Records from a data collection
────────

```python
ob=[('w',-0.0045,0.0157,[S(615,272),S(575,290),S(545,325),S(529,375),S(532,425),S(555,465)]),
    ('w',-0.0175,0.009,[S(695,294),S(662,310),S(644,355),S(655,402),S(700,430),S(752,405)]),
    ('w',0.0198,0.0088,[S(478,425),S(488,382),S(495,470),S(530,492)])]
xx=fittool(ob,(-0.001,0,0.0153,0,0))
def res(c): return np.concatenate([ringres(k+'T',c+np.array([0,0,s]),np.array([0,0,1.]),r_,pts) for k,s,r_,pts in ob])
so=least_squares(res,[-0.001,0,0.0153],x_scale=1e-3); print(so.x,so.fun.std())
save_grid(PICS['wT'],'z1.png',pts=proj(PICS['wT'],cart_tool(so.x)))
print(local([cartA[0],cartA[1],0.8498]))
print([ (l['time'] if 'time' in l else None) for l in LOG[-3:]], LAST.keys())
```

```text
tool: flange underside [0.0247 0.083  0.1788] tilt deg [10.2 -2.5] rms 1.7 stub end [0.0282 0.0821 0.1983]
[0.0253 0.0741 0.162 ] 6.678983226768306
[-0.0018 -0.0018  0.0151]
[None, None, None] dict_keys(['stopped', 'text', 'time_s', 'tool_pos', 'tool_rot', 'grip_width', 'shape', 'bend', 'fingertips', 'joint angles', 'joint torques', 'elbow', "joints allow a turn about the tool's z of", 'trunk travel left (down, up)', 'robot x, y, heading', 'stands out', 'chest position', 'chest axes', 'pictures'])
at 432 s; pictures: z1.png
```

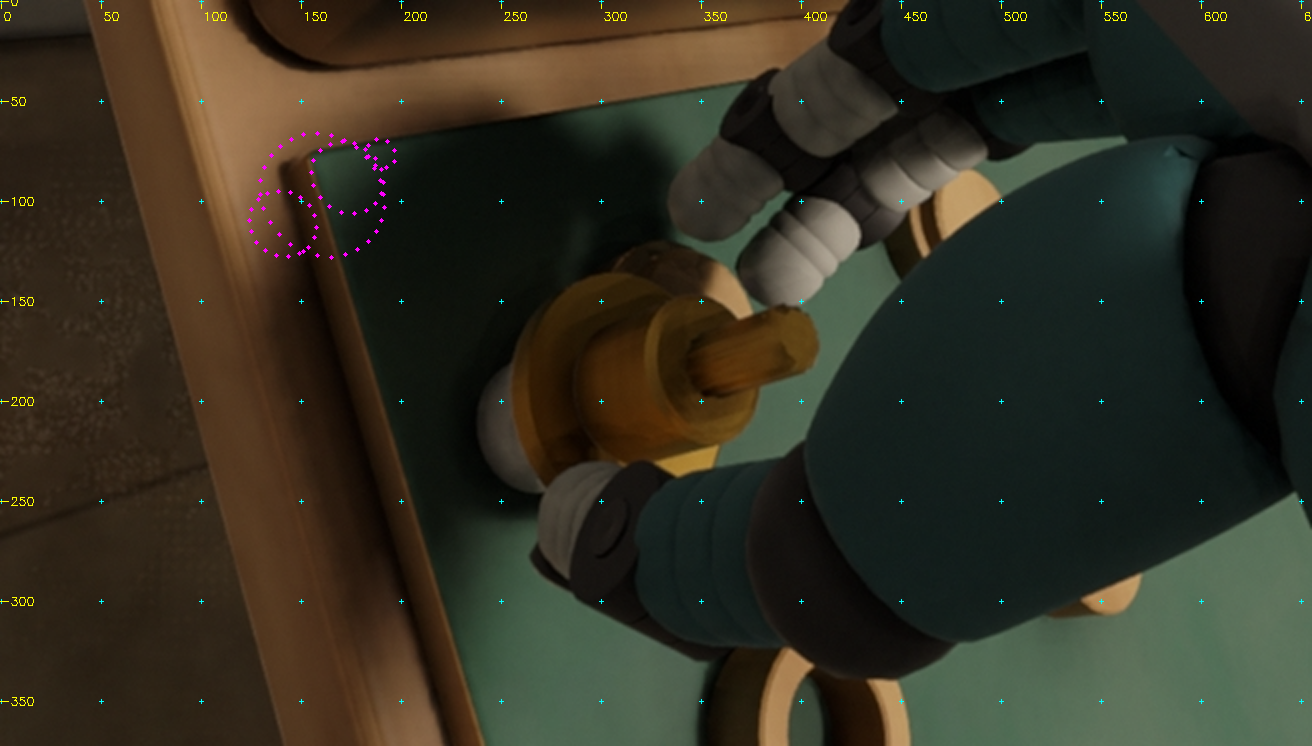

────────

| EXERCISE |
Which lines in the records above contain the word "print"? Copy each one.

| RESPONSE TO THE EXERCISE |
so=least_squares(res,[-0.001,0,0.0153],x_scale=1e-3); print(so.x,so.fun.std())
print(local([cartA[0],cartA[1],0.8498]))
print([ (l['time'] if 'time' in l else None) for l in LOG[-3:]], LAST.keys())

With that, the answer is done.